From: Joachim Achtzehnter
Subject: Upgrading to ACL5? Watch out!
Date: 
Message-ID: <uc3e3d2l5g.fsf@soft.mercury.bc.ca>
Just a warning for those who are considering upgrading their existing
systems from either ACL3 (on MS Windows) or ACL4 (on Unix) to the new
ACL5 (on MS Windows or Unix).

If your existing code includes a large amount of foreign function
calls you may want to watch out for the following bugs in ACL5's
compatibility packages. For some reason, Franz deliberately
withhold information (and fixes/work-arounds) about _known_
compatibility problems from their customers, including those with
maintenance contracts. Why are they doing this? The reason given to me
is "to encourage migration to ACL5's new foreign function mechanism!"

After years of having to deal with two incompatible foreign function
mechanisms in the MS Windows versus Unix versions of their Lisp
systems, they have now created yet another different one in ACL5. At
least it is now common across platforms. Anyway, I find it appalling
that they let every customer contemplating an upgrade run into the
same known problems, when they could easily document these issues.

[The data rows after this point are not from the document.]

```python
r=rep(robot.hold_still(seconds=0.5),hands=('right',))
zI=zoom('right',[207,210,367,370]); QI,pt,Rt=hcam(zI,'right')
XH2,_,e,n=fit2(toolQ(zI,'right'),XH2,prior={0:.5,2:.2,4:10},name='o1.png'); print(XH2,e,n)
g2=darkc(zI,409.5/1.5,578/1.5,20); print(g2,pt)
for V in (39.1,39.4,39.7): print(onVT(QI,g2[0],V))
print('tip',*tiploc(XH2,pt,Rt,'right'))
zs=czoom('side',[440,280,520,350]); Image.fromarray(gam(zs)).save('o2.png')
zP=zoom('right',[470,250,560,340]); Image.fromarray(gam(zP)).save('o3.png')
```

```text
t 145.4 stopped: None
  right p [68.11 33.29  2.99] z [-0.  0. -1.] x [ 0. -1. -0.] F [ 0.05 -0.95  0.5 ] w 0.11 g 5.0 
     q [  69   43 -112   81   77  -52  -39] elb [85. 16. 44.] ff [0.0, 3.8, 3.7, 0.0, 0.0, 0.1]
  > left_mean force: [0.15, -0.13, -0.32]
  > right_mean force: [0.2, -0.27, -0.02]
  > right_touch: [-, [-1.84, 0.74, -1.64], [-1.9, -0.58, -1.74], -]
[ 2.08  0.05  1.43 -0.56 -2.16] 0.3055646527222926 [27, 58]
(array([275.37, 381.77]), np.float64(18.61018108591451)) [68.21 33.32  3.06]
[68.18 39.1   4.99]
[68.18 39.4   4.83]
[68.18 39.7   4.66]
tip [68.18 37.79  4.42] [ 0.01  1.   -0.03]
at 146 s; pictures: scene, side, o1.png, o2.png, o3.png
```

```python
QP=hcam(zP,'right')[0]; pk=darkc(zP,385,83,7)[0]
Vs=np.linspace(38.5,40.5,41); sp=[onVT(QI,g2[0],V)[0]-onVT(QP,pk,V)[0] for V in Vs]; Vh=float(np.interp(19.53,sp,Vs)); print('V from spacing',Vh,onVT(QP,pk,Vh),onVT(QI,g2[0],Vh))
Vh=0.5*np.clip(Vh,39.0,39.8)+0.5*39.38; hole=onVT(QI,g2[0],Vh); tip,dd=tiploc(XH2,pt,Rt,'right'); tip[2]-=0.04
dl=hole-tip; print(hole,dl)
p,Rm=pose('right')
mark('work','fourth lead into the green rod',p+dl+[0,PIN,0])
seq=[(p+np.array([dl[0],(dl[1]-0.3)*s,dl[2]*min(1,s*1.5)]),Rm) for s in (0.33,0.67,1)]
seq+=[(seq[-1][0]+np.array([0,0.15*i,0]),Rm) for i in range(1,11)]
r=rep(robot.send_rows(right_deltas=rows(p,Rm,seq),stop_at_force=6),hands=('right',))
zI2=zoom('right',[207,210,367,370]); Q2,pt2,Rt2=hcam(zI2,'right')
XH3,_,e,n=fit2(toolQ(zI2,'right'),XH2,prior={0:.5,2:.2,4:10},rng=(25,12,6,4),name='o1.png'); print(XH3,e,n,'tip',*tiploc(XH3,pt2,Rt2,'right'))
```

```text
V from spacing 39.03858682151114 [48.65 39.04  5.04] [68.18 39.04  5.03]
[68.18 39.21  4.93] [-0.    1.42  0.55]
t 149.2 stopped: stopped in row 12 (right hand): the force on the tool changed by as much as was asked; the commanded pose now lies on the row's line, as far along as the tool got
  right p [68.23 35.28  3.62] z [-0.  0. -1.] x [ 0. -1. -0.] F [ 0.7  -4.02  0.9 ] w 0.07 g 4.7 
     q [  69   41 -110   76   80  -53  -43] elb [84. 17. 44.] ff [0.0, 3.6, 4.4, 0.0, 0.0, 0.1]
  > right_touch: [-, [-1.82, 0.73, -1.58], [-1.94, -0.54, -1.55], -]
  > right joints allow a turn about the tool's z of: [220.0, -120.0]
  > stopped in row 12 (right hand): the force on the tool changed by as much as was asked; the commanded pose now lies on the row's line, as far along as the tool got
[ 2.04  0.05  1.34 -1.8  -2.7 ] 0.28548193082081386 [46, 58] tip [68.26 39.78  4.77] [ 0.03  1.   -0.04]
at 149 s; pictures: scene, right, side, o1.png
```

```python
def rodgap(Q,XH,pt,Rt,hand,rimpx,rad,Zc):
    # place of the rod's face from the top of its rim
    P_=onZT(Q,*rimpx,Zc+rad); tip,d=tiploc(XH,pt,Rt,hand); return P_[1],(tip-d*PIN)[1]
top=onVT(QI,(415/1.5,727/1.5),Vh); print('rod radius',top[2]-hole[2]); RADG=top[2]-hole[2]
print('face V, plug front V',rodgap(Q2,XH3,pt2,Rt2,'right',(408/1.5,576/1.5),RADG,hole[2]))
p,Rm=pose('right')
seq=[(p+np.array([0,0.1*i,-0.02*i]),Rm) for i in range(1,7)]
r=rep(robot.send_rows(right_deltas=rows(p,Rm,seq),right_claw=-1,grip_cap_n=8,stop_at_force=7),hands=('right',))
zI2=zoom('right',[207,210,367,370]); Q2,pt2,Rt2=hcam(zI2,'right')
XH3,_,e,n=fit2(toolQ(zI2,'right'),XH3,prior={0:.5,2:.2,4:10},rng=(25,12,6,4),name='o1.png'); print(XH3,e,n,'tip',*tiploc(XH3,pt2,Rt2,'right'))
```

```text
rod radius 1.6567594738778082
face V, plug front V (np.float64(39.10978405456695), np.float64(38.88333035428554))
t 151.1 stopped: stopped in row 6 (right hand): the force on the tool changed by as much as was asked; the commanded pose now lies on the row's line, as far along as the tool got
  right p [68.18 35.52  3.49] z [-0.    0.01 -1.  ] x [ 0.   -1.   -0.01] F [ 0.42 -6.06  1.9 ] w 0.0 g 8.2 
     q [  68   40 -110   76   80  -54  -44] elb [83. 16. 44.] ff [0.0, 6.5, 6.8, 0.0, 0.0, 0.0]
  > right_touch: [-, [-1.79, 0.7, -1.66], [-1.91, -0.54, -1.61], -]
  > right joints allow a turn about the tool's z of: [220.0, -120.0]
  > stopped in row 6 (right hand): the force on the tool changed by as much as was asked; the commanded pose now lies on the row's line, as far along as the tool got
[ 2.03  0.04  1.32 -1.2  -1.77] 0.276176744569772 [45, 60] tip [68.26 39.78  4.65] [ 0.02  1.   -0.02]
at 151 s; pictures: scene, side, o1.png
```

Here are the two issues I've encountered so far:

When upgrading ACL3 code the compatibility package doesn't accept
argument types with double indirection, e.g. the following doesn't
work in ACL5.0:

(ct:defun-dll fun ((foo ((:void *) *)))
  :entry-name "cfun"
  :library-name "c.dll"
  :return-type :short)

They say this will be fixed in the next dot release, but have neither
posted a patch nor included a description of the problem and
work-around in the FAQ document. Until this is fixed, the workaround
is to separately define a type name for the pointer and use that type
name in the declaration of the function (that's what they say, I
haven't tried this yet).

Now to the second problem:

ACL5 has a lot more in common with ACL4 than with ACL3, hence for
people who have code for both ACL3 and ACL4 it makes sense to base
their ACL5 projects on the ACL4 code even on the MS Windows platform
where ACL4 itself was never available. Conveniently, the ACL5/4 FFI
compatibility package is available on the Windows platform.

There is, however, an undocumented problem with 16bit return
values. Apparently, such 16bit return values, typically of C type
short or unsigned short, when declared as :fixnum in the ACL4 FFI
worked correctly. This still works in ACL5 on Unix platforms, at least
that's what I'm told. When you try this on MS Windows, however, the
function returns garbage. The work-around for (signed) short is to use
the undocumented return type declaration :signed-short. For unsigned
short one must stick with :fixnum and then fixup the returned value
manually using (logand value #xffff).